Formally, the problem is defined as follows: consider a non-stationary time series \(m=\{m_t\}_{t=1}^T\), which may have abrupt changes at K unknown time steps \(1<t_1<t_2<\cdots<t_K<T\). The goal is to find these unknown time steps via solving the following optimization program:

$$\begin{aligned} \min _{\tau } V(\tau ) + \beta K, \end{aligned}$$
(1)

where \(\beta\) is the weighting factor; \(\tau = \{t_1,t_2,\ldots ,t_K\}\) represents the segmentation of the time series; \(V(\tau )\) is defined as:

$$\begin{aligned} V(\tau ) = \sum _{k=0}^{K}c(m_{t_k}..m_{t_{k+1}}), \end{aligned}$$
(2)

where \(c(\cdot )\) is the cost function that measures the similarity of elements in a time series segment.

The mobility time series is chosen to be the Google Mobility Index19 and \(c(\cdot )\) is chosen to be the radial basis function with the default settings in the Python package ruptures18.

Difference-in-differences analysis

We take the difference-in-differences (DID) regression24 to statistically test the change of traffic accidents. DID is a standard approach to control for seasonal effects when dealing with long-term periods. For example, the difference in daily accident counts before and after March 15, 2020 could be attributed to the seasonal change from Winter to Spring. To rule out this possibility so that we can study the effect of COVID-19 and lockdown, we compare accident data in 2019 and 2020 over the same time periods.

To be specific, each accident has two basic features: year and period. year is a categorical variable taking one of the two values: 2019 or 2020; period is also a categorical variable taking of of the two values: before or after the mobility change-point. As we are interested in the distribution of accidents across various demographic factors, we consider the third feature which takes values such as age, gender, race, or severity level.
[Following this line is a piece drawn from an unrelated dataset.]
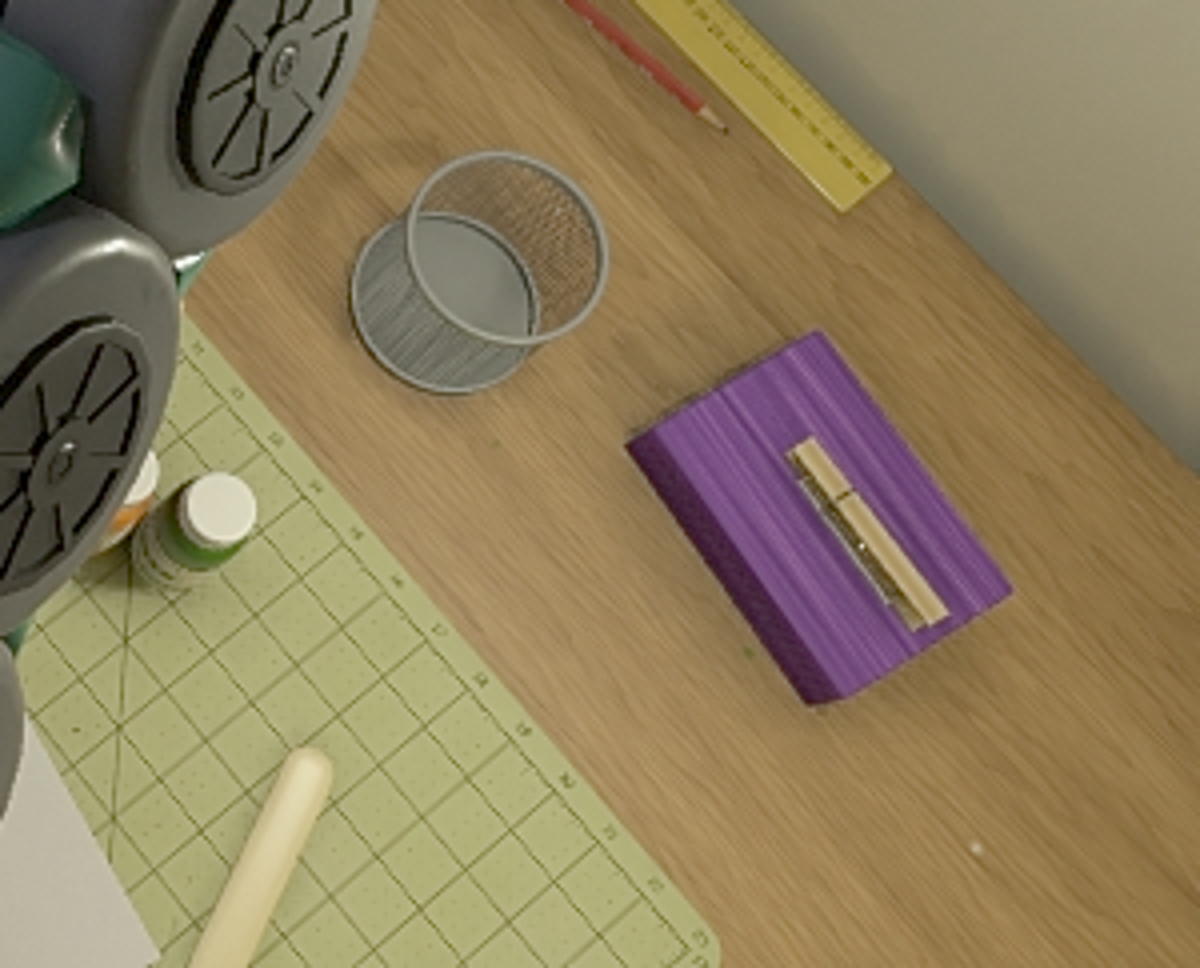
We then aggregate daily accidents for each  combination of the three features and denote y the accident counts. Lastly, we construct the following linear regression model to test the change of accidents (using gender as the third feature):

$$\begin{aligned} y \sim year*period*gender, \end{aligned}$$
(3)

where \(*\) denotes all possible interactions. \(year*period*gender\) contains not only individual variables but also their two-way and three-way interactions, i.e., \(year + period + gender + year \times period + \cdots + year \times period \times gender\). Following the convention of categorical variable analysis, the independent variables are converted into dummy variables.

The quantity of interest here is the coefficients of three-way interactions, which give the difference in daily accident counts before and after the mobility change for different values of the third feature (e.g., gender). A positive (negative) coefficient suggests an increase (decrease) of accidents with the value indicates the magnitude of change. Confidence intervals are also calculated to show the statistical significance.
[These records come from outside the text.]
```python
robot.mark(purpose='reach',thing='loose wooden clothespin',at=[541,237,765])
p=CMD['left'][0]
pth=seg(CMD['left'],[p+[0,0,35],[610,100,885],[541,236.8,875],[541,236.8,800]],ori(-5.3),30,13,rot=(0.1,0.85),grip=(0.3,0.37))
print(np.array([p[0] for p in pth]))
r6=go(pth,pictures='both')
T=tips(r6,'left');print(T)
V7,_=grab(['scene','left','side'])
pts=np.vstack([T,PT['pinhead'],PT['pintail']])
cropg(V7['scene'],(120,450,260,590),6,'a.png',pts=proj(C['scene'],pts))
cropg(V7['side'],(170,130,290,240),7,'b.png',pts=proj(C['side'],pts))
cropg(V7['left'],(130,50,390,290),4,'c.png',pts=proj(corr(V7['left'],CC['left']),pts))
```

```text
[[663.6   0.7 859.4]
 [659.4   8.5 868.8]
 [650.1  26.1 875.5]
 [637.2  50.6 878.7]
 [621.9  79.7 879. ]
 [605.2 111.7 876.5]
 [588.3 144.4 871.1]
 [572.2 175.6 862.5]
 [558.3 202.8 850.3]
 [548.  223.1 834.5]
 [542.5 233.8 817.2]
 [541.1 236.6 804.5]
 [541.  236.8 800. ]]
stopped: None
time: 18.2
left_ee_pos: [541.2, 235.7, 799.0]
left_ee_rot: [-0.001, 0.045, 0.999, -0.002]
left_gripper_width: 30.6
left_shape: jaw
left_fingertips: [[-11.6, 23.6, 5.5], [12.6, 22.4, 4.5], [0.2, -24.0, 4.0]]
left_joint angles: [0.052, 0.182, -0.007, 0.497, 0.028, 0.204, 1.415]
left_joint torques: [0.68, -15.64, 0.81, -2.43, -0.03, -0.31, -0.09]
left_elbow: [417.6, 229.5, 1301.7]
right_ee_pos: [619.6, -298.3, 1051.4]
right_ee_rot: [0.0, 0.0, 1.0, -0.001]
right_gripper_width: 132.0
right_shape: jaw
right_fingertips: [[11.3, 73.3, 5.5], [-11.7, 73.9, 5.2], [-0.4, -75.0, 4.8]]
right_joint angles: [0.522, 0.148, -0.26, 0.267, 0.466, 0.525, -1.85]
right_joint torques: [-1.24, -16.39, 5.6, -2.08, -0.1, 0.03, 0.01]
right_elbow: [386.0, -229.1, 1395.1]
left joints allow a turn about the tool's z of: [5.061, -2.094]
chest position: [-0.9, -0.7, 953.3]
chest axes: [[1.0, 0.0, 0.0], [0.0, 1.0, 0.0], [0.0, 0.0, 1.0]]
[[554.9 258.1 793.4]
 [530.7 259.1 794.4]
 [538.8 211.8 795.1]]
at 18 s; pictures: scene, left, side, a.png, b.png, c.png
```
As the number of accidents is found to correlate with the amount of traffic and decrease after the mobility change in general, we further investigate whether the number of accidents changes disproportionately across all factors. This is done by replacing the dependent variable y in Eq. (3) with the daily fraction of accidents in a group (e.g., Male). We then estimate the same regression model to get the change in accident fraction or share of accidents for each group.

To assess the robustness of the results in time, we fit the regression models to three time windows (separately): 15 days, 30 days, and 60 days before and after the mobility change-point. This allows us to study the temporal evolution of the changes of accidents. For example, it is possible that the number of accidents decreases (of a certain group) in the first 15 days after mobility change but recovers after 30 days.